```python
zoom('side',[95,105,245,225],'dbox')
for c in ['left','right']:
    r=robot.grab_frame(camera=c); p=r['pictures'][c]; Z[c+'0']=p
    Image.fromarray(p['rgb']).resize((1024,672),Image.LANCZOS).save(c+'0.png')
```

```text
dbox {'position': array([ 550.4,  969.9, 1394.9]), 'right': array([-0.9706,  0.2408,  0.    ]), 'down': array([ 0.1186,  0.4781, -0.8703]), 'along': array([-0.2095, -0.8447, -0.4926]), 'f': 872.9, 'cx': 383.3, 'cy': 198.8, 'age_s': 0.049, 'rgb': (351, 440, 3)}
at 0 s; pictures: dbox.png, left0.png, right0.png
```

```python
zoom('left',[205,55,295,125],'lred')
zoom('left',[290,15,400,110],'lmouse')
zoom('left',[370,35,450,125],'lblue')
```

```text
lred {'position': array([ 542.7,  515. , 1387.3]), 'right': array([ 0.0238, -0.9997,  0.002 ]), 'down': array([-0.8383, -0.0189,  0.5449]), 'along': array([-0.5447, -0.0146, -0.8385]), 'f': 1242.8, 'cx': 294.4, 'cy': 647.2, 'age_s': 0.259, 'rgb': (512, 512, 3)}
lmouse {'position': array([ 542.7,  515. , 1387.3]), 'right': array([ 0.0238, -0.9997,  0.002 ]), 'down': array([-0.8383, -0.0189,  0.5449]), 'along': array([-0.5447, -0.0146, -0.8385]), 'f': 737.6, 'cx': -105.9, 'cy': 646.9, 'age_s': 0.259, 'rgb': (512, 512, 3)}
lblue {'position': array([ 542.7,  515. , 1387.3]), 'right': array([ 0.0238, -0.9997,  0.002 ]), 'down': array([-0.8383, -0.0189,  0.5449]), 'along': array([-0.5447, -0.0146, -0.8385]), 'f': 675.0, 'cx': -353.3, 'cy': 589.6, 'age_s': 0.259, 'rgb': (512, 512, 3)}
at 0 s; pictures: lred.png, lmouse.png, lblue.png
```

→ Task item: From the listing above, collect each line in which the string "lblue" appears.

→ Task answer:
zoom('left',[370,35,450,125],'lblue')
lblue {'position': array([ 542.7,  515. , 1387.3]), 'right': array([ 0.0238, -0.9997,  0.002 ]), 'down': array([-0.8383, -0.0189,  0.5449]), 'along': array([-0.5447, -0.0146, -0.8385]), 'f': 675.0, 'cx': -353.3, 'cy': 589.6, 'age_s': 0.259, 'rgb': (512, 512, 3)}
at 0 s; pictures: lred.png, lmouse.png, lblue.png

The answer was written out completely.